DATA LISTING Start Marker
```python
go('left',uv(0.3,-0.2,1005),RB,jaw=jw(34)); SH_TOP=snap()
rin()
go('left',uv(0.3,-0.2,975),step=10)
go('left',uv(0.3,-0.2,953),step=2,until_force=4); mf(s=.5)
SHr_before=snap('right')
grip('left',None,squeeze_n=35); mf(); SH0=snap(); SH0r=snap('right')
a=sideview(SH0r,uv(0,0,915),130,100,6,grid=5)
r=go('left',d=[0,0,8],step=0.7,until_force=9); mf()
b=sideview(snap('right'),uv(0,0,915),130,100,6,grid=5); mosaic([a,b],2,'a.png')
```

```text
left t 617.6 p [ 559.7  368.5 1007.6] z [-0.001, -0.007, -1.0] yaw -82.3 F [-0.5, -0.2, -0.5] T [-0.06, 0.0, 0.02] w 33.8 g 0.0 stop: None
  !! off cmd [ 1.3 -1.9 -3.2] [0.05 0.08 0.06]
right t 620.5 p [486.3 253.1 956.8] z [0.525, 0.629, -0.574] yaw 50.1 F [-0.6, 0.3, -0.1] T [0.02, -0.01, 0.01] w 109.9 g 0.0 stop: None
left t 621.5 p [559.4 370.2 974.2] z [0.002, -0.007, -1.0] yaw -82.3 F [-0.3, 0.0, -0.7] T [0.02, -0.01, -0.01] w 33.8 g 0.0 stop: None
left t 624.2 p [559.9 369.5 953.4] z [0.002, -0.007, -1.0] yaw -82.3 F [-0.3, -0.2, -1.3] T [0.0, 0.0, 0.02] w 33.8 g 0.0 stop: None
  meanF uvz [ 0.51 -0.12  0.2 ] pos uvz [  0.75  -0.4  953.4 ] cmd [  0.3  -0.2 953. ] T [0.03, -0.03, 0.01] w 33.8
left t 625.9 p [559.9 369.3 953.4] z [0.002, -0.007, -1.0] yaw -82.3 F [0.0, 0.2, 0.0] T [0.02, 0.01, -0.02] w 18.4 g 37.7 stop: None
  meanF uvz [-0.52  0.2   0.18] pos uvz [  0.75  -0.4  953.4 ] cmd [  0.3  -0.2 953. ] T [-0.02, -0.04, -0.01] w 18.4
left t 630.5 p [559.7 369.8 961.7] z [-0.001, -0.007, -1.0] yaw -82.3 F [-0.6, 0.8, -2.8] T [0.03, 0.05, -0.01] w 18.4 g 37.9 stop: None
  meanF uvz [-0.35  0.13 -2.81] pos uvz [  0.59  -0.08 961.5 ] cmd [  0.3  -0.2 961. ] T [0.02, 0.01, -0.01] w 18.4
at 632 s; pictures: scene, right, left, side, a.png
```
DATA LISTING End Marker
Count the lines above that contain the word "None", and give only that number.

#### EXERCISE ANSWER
7